Presentation: A 42-year-old competitive masters cyclist with known 47,XXY karyotype diagnosed in adolescence. Never started TRT previously. Progressive fatigue, loss of performance, confirmed testosterone of 5.2 nmol/L on two morning samples. Elevated LH and FSH. No history of AAS use.

Outcome: Clear organic primary hypogonadism with genetic documentation. Strong TUE application. Prescribed physiological-dose testosterone gel. TUE granted by UKAD. Annual re-application with updated bloods — straightforward because the condition is permanent and genetically confirmed.

Presentation: A 53-year-old club-level runner. Fatigue, reduced libido, difficulty recovering between sessions. Total testosterone 9.4 nmol/L — in the BSSM grey zone. Normal LH and FSH. BMI 28. No organic pathology identified.

Outcome: This is functional hypogonadism in the context of age and mild obesity. Under WADA rules, this does not qualify for a TUE — regardless of the man's symptoms. The honest conversation: optimise weight, sleep, and training load. If symptoms persist and testosterone remains low, treatment is available — but it means stepping back from competition. I present both options clearly and let the patient decide.

Presentation: A 38-year-old triathlete with a history of anabolic steroid use in his mid-twenties (roughly 5 years of use, ceased at 30). Now consistently low testosterone (6.1 nmol/L on two samples). Low LH, low FSH. No pituitary pathology on MRI. Symptomatic.

Outcome: The most difficult scenario. This man has genuine biochemical hypogonadism — likely AAS-induced suppression of the HPG axis that hasn't recovered. But WADA criterion 4 states: "The necessity for the use of the prohibited substance or method is not a consequence, wholly or in part, of the prior use of a substance or method which was prohibited at the time of use." A TUE application will almost certainly be denied. The man needs treatment, but he cannot compete while receiving it. This is a consequence — unfair as it may feel — of historical choices.

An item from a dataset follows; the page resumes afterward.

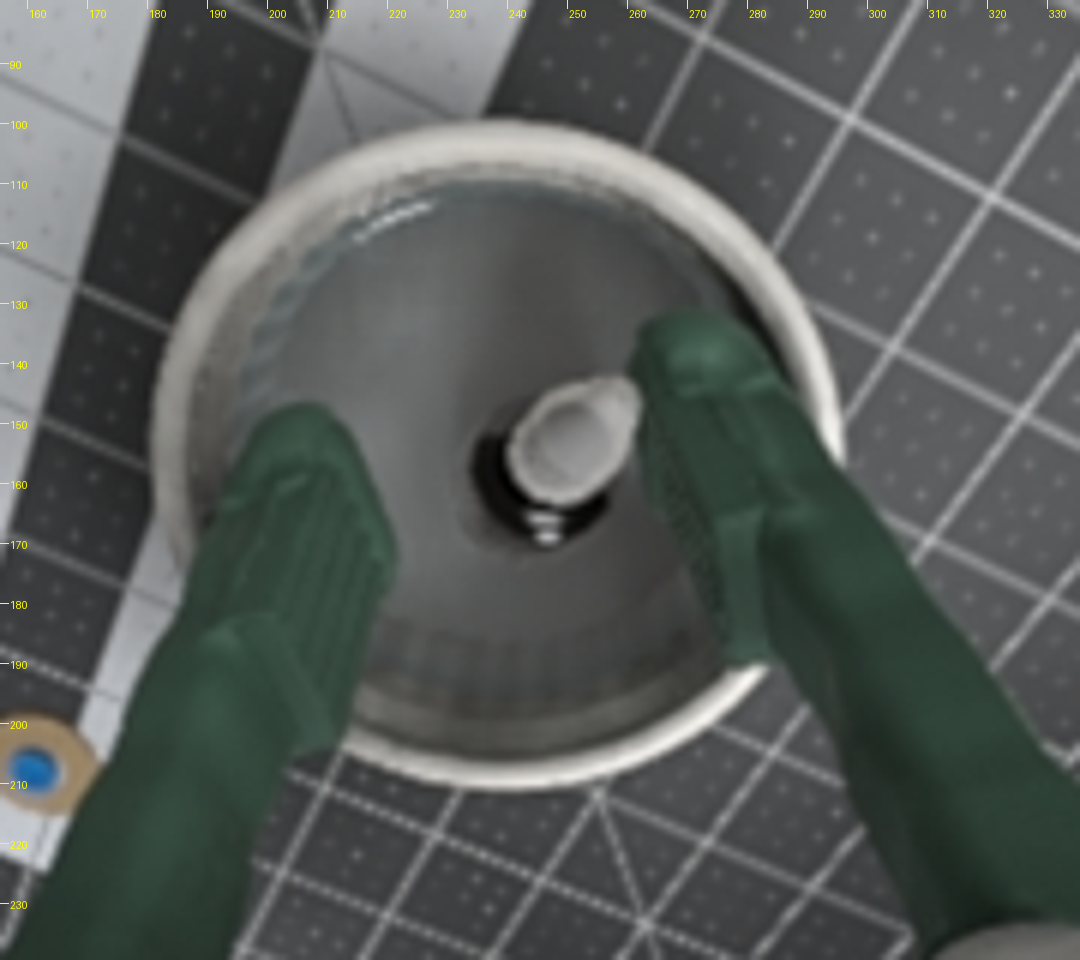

Presentation: A 29-year-old county cricketer who underwent unilateral orchiectomy for testicular cancer two years ago, followed by surveillance (no chemotherapy). Remaining testis functioning but with borderline compensation — total testosterone 7.8 nmol/L, mildly elevated LH. Symptomatic fatigue.

Outcome: Organic aetiology (surgical loss of testicular tissue). Documented pathology. The remaining testis may not provide adequate compensation long-term. A TUE application is appropriate — though the TUEC may first ask whether the remaining testis can be supported with hCG (which would also need a separate TUE) rather than exogenous testosterone. This requires careful specialist navigation and comprehensive documentation of the cancer treatment, surgical reports, and longitudinal biochemistry.